今夜もポール・マッカートニーを観る

今夜もポール・マッカートニーを観る

今回もネタばれになるので、行かれる方は終わってから読んで下さい。2回目のアンコールのラスト、つまりライブ全体のラストは、アビイ・ロード・メドレーだった。アルバム後半の「ゴールデン・スランバー」「キャリー・ザット・ウエイト」「ジ・エンド」の3曲が続けて、アルバムそのままの流れで演奏された。

言うまでもなく「アビイ・ロード」はビートルズの実質的なラスト ・アルバムである。そのアルバムのラスト・ナンバー「ハー・マジェスティ」前に歌われるこの3曲は、ビートルズからのラスト・メッセージといえる。そのメッセージは「キャリー・ザット・ウエイト、ア・ロング・タイム」、君はその重荷を背負っていくのだ、これから長くずっと、というものだった。これについては何度も書いているが、ビートルズのラスト・メッセージとして、これ以上のものはない、と言っていいくらい見事なものだ。ビートルズという夢の終わりに、僕たちは彼らから「キャリー・ザット・ウエイト」という言葉をもらった。それは1969年のことだった。
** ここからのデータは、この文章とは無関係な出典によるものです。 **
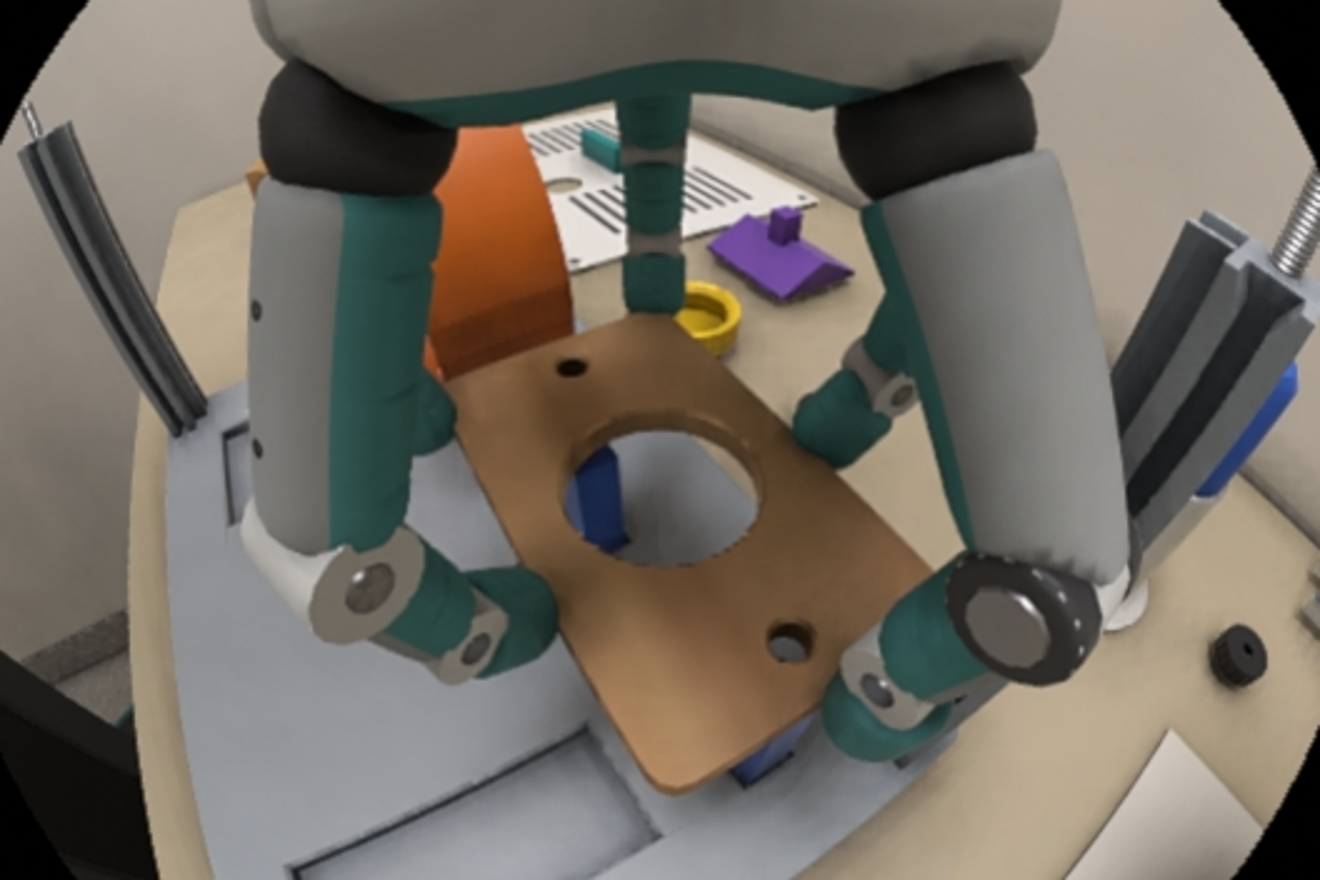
それから44年、僕たちはポールの夢のようなライブの最後に、また「キャリー・ザット・ウエイト」という言葉を受け取ることになる。
何故、ポールがこのアビイ・ロード・メドレーを今回のライブのラストに歌ったのか、その真意は分からない。
ただ単に、コンサートのラストとして座りがいいから、というだけの理由かもしれない。しかし僕は勝手に必然だと思っている。
評論家的なもっともらしい表現をするなら、曲が最後に歌うことを要求したのである。そんな曲をポールは44年前に作ってしまったのである。このポップ・ミュージックの夢の本質を余りに見事に表現してしまった曲を、ポールは作ってしまった責任において今回コンサートのラスト前に歌ったのだ。
今夜もラストはアビイ・ロード・メドレーだった。「キャリー・ザット・ウエイト」は歌われるべきところで歌われ、僕たちの心に大きな余韻を残した。
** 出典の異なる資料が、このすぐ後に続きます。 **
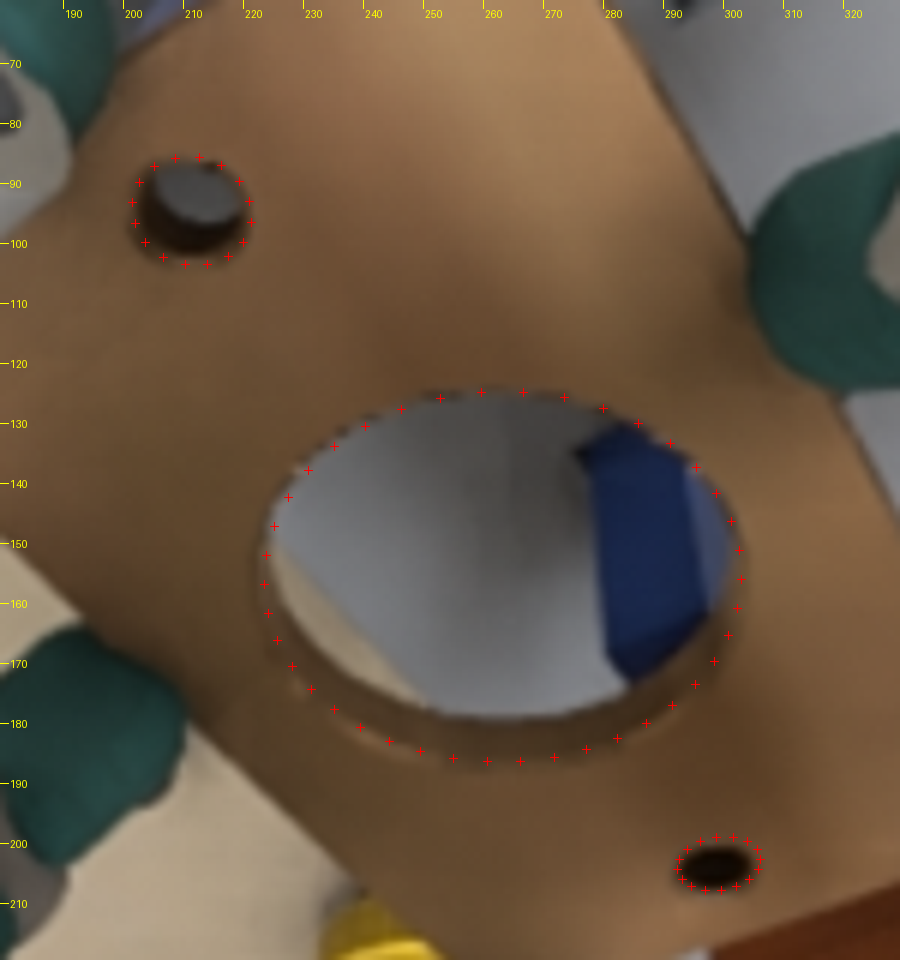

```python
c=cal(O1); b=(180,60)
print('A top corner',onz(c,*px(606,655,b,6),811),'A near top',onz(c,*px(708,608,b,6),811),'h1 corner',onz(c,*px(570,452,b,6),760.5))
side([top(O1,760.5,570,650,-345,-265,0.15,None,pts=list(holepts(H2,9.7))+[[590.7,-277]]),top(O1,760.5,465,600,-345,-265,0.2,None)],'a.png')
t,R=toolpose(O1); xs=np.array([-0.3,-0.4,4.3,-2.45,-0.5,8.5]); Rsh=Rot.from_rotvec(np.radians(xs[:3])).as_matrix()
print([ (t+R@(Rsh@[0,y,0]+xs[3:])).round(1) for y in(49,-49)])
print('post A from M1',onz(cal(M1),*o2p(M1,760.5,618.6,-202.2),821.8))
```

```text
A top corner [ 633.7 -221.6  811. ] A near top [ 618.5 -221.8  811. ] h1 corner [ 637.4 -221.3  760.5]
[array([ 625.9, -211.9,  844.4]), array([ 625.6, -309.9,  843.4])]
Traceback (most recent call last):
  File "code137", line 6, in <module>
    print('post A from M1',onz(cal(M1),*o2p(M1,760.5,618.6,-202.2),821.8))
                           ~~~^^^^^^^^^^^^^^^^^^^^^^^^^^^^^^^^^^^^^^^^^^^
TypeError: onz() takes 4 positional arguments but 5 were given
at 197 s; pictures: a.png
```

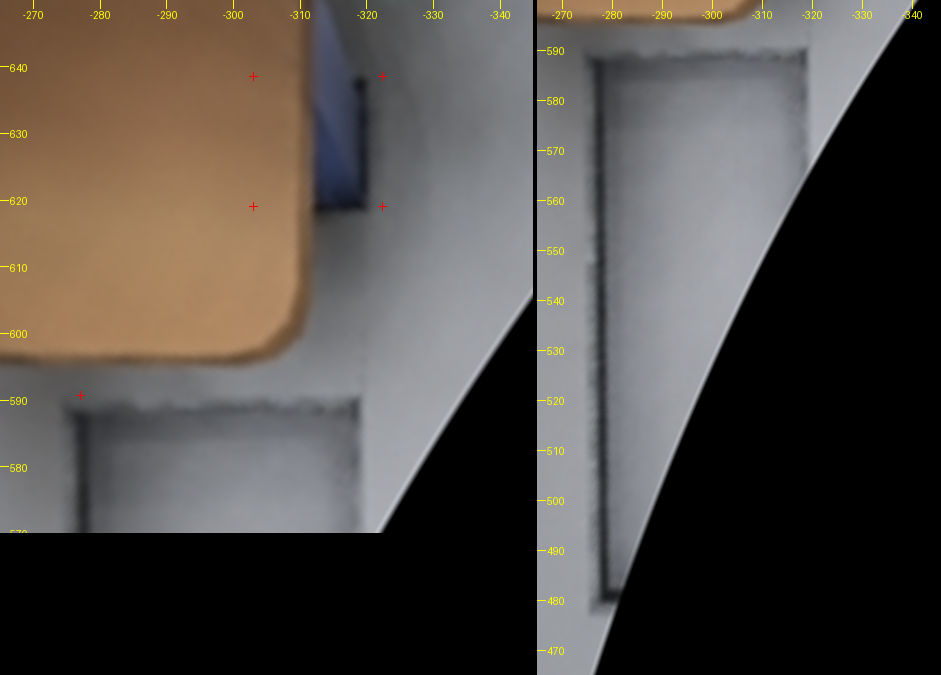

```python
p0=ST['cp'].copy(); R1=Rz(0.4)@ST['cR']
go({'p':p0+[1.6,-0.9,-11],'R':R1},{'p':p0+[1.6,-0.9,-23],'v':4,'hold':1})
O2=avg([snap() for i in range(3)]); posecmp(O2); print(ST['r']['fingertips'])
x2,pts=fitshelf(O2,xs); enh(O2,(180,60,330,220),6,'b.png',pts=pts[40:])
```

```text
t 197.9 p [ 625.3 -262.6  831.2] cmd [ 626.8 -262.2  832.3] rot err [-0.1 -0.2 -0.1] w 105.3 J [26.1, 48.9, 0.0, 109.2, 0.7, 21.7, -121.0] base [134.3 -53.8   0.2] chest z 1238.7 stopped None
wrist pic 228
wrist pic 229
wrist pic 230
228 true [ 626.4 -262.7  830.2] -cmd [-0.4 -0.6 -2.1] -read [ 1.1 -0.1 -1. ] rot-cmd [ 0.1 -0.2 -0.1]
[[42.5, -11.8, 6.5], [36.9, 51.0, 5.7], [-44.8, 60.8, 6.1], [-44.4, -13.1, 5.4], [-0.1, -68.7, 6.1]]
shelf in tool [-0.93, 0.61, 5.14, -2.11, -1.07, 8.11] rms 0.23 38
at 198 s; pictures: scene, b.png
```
昨日、書いたように今回は自分に求められるものを、ポールは全面的に引き受け、それを演奏してみせた。結果、たくさんのビートルズ・ナンバーが歌われ、たくさんのヒット曲が演奏された。歌われるべき歌、求められる歌が、その正しい場所で鳴ったと思う。
前回のツアーではライブ途中で歌われた「キャリー・ザット・ウエイト」が、今回ラスト前で歌われたのは、やはり偶然ではないと思う。
今日も2時間40分はあっという間に過ぎていった。このまま夢の時間がいつまで続けばいいと、あの場にいたほとんどの人は思っただろう。
しかし夢の時間は終わる。

「僕は君に枕をあげない、招待状を送るだけ」「君はその重荷をずっと長く背負っていくんだよ」とポールは歌った。

今日は「アイ・ソー・ハー・スタンディング・ゼア」を聞くことが出来た。